Là fut arrêtée l’entreprise des Allemands sur l’Yser. Une série de batailles cruelles, pour la possession de la voie ferrée, ensanglanta, six semaines, cette rue centrale, où la distribution, le soir, rassemble des compagnies de fusiliers très propres, en capotes sombres. La ville fut envahie par les Teutons, reprise par les Alliés. On y canonna toute angoisse humaine à l’abri d’un mur. De ces petites maisons en briques, quelques-unes restent debout, criblées, sans fenêtres intactes, au milieu des éboulis informes que sont devenus les autres logis. On y a tant combattu, fous, dans la fumée. On y a tant souffert, espéré, agonisé. Les feux précipités des mitrailleuses, de là, fauchèrent tant de groupes fidèles à leurs rages, et qui se ruaient dehors, baïonnette en avant, pour s’affaisser en monceaux de blessés, jurant et râlant, de cadavres bientôt roides, dans leurs uniformes de boue. Joyeux, criards, des enfans jouent à la guerre dans les amas de plâtres, de poutres, de ferrailles, de moellons effondrés. Au seuil des caves, suprêmes refuges, les pères fument leurs pipes ; les mères récurent une casserole retrouvée ; les filles, un peu coquettes, babillent avec des sergens.
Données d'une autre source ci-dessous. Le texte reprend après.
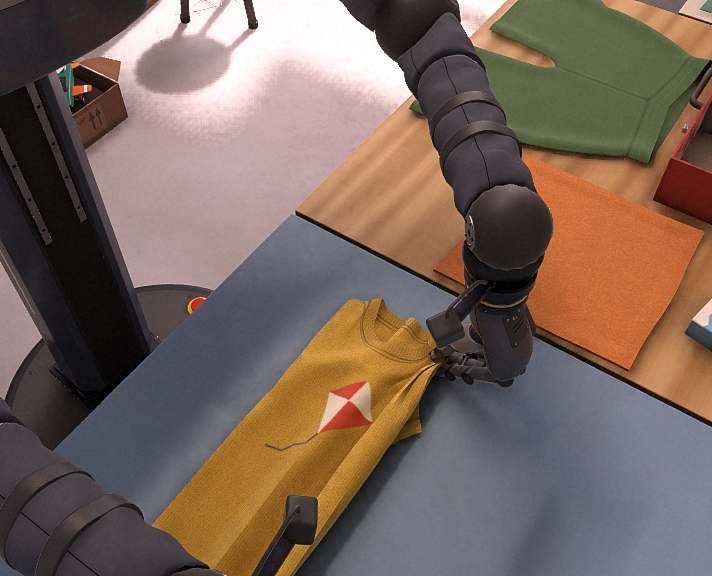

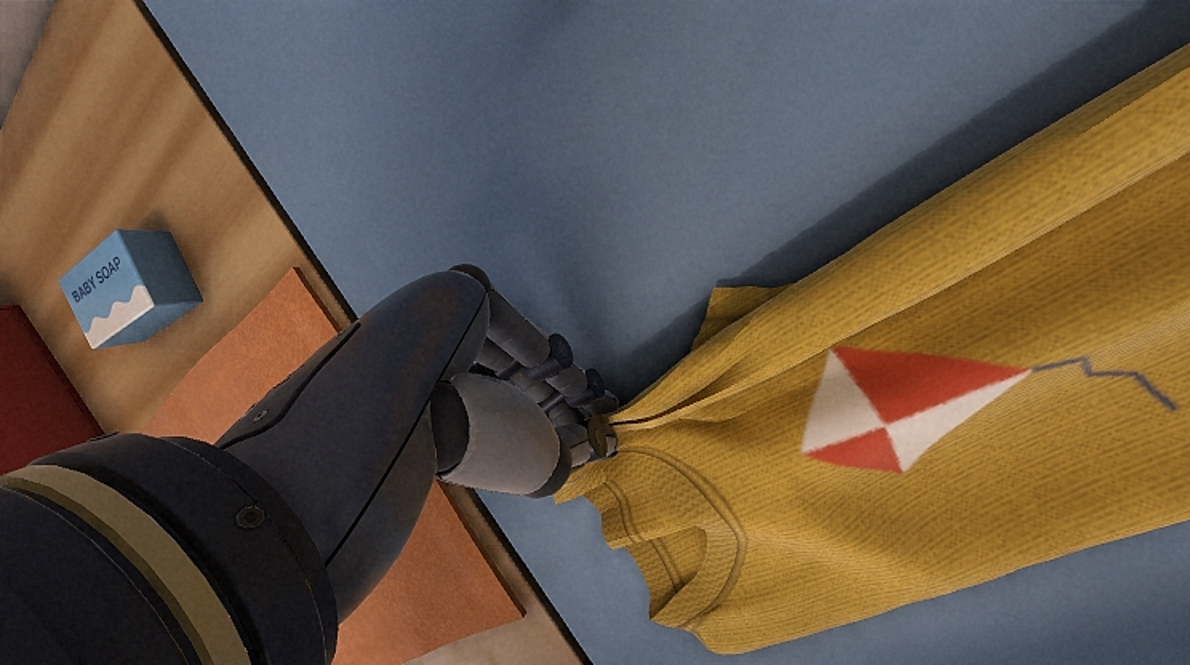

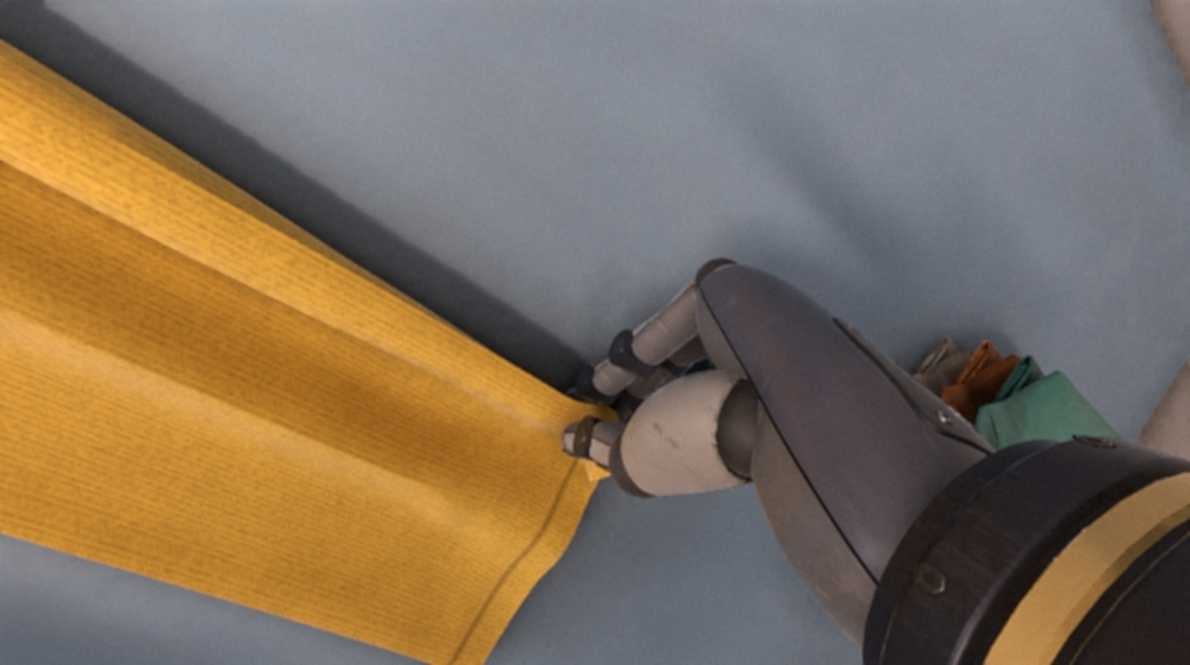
L’Amour de bois peint en rose, qui servit d’enseigne, pend, décroché, derrière la glace de sa niche. Au-dessous, la porte s’ouvre sur une ambulance anglaise. Campées dans cette demeure sans toiture, plusieurs dames de Londres, au costume original et guerrier, y assistent les soldats que leurs blessures trop graves ne permettent pas d’emmener dans un des automobiles verdâtres à quatre énormes croix rouges, vers les hôpitaux de l’arrière. Pour bizarres que soient leurs jupes-culottes, leurs molletières et leurs capelines rousses, ces courageuses femmes font œuvre pie. Leurs grosses voitures complètement munies vont de poste en poste, avec un médecin, recueillir les malchanceux. Ils sont transportés fort vite jusqu’aux salles de radiographie, jusqu’aux mains des docteurs. Ici, où le bombardement fait rage, le jour, de neuf heures à cinq heures, et, souvent, toute la nuit, leur présence est méritoire.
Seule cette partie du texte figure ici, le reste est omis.